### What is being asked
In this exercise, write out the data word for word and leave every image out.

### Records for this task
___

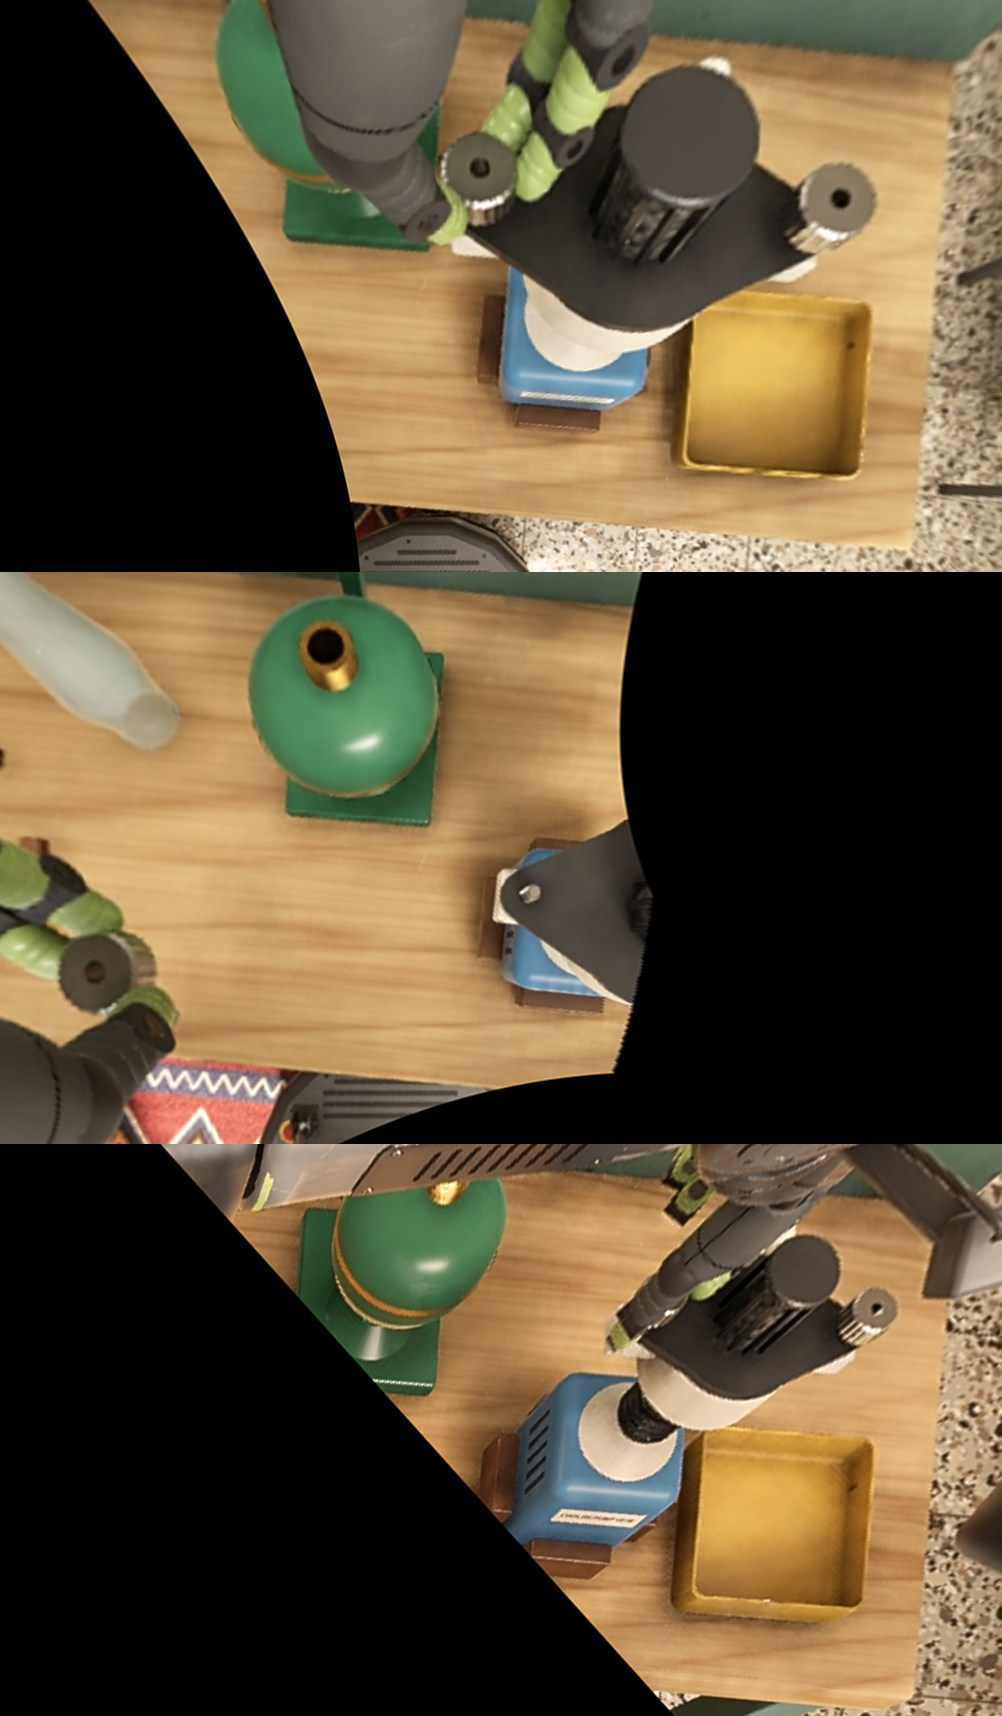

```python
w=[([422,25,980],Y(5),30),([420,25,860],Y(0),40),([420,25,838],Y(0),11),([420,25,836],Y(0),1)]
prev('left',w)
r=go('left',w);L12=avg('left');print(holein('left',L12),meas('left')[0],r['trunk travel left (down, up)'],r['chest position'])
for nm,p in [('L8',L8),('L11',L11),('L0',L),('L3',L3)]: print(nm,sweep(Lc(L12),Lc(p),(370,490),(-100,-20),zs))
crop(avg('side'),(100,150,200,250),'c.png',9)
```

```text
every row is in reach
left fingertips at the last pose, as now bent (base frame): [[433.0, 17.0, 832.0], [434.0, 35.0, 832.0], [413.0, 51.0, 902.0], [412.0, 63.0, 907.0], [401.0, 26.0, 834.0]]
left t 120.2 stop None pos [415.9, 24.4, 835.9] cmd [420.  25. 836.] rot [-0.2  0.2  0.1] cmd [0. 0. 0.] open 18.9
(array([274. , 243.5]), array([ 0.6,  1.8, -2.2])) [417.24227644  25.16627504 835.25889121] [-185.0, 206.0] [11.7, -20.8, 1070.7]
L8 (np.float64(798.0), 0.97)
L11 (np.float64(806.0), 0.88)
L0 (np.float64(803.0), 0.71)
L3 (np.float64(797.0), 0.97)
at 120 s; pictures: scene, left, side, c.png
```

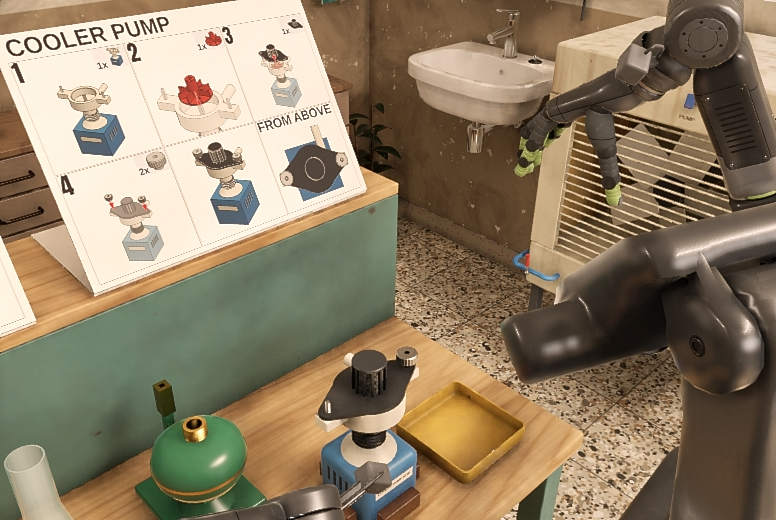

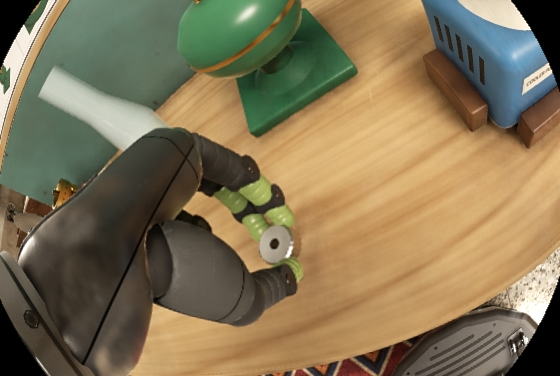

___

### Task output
```python
w=[([422,25,980],Y(5),30),([420,25,860],Y(0),40),([420,25,838],Y(0),11),([420,25,836],Y(0),1)]
prev('left',w)
r=go('left',w);L12=avg('left');print(holein('left',L12),meas('left')[0],r['trunk travel left (down, up)'],r['chest position'])
for nm,p in [('L8',L8),('L11',L11),('L0',L),('L3',L3)]: print(nm,sweep(Lc(L12),Lc(p),(370,490),(-100,-20),zs))
crop(avg('side'),(100,150,200,250),'c.png',9)
```

```text
every row is in reach
left fingertips at the last pose, as now bent (base frame): [[433.0, 17.0, 832.0], [434.0, 35.0, 832.0], [413.0, 51.0, 902.0], [412.0, 63.0, 907.0], [401.0, 26.0, 834.0]]
left t 120.2 stop None pos [415.9, 24.4, 835.9] cmd [420.  25. 836.] rot [-0.2  0.2  0.1] cmd [0. 0. 0.] open 18.9
(array([274. , 243.5]), array([ 0.6,  1.8, -2.2])) [417.24227644  25.16627504 835.25889121] [-185.0, 206.0] [11.7, -20.8, 1070.7]
L8 (np.float64(798.0), 0.97)
L11 (np.float64(806.0), 0.88)
L0 (np.float64(803.0), 0.71)
L3 (np.float64(797.0), 0.97)
at 120 s; pictures: scene, left, side, c.png
```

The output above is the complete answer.